Several new initiatives have boasted high tech help for farmers in the face of climate change. But what do we currently know about how global warming will affect agriculture and can technology help?
To find out, we spoke with Gerald Nelson, a Senior Research Fellow at the International Food Policy Research Institute (IFPRI) and Co-Leader of IFPRI’s Global Change Program. The program is responsible for developing IFPRI’s research in climate change modeling and for spatially explicit assessments of potential adaptation and mitigation programs and policies.
Beth Hoffman: What has been done in terms of climate change research and its implications on agriculture?
Gerald Nelson: I think the real first question is – what do we think we know about what climate change will do to agriculture? That is surprisingly hard to answer.
Historically we haven’t thought well or systematically about what happens to crops when the climate changes. There has been a lot of testing on crops as to what happens when certain pests or weeds get into fields or how new varieties perform with different management practices. But it is new for the ag industry to think about what farmers should do in a particular location if weather events step outside what was previous normal – say if average temperature goes up two degrees centigrade, if rains are delayed until mid season, or a drought repeatedly occurs during pollination.

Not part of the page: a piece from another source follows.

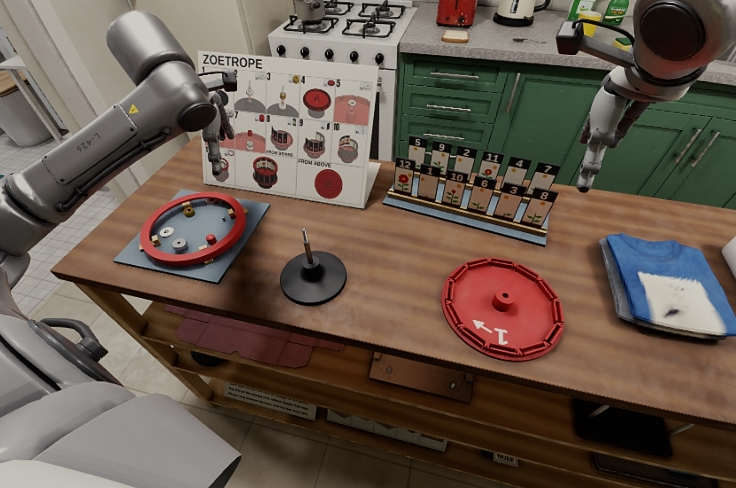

How current varieties respond and what alternatives farmers have in what to grow if conditions change? That just hasn’t been a focus in the past, and we have limited recommendations at the moment. We don’t have nearly good enough data as to what climate change will mean for farm practices and we need to make sizeable investments in technology for both generation and dissemination of such information.
BH: What is IFPRI’s role in trying to help farmers in the face of climate change?
GN: At IFPRI we are trying to come to grips with what we call “plausible futures.” What do our models tell us about what different climate change possibilities mean for yields, for example, and then what does that mean for food prices?
The big agribusiness companies are looking at the commodity crops they make money on – corn, cotton, soybeans, etc. They are spending a lot of money on this kind of research and trying to get ahead of the changes.
But for the crops not commercially viable to do research on – the ones that don’t make companies money – we just don’t know what will happen to them and that is where IFPRI and its parent organization the CGIAR (Consultative Group on International Agricultural Research) come in. The CGIAR works on some of the crops the private sector does not do much research on – staple crops like rice, wheat, cassava, potatoes, and food beans. But the whole budget for CGIAR is small, around $800 million, or about half of what one big biotech company spends on ag research for a year.
BH: What do you see as the role of technology in helping farmers?
GN: Information technology of course is involved in the collection of data, in mapping and creating models about climate change. And in the developed world, farmers now have access to an explosion of information on the internet, from seed companies, from input suppliers, and others which has helped to offset the shrinking funding for extension services.
In the developing world, the situation is in many ways similar. There are now very few extension workers. Agribusiness is gradually getting into the provision of information and using information dissemination technologies of the 21st century.
But farmers in Africa, Asia, and Latin American are also beginning to rely on cell phone technology for a variety of agriculture-related information, mostly market information, about corn prices in East Africa for example, or even “here is a buyer looking to buy sorghum.” There is a lot of room in these places, however, for more information on agricultural practices or chemical use to be disseminated via smart phones or through farmer organizations.
I suspect competition to find ways to get devices and information into farmer’s hands will continue. More smart phones in places like Africa will appear and more information will be passed on that way. I can imagine startups and small entrepreneurs in IT working to put in place technology to transfer more information to farmers from Kenya to India.
I think we will also see a collection of different technologies from both the public and private sectors brought together to synthesize information into something usable for farmers. Like weather or market information collected by the public sector processed by the private sector to add value. Entrepreneurs and companies will take raw info, combine it with other raw data to produce useful information, and get it to farmers on cell phones, in publications and online. There will also be a resurgence in extension work, and some of that will come via phones and online too.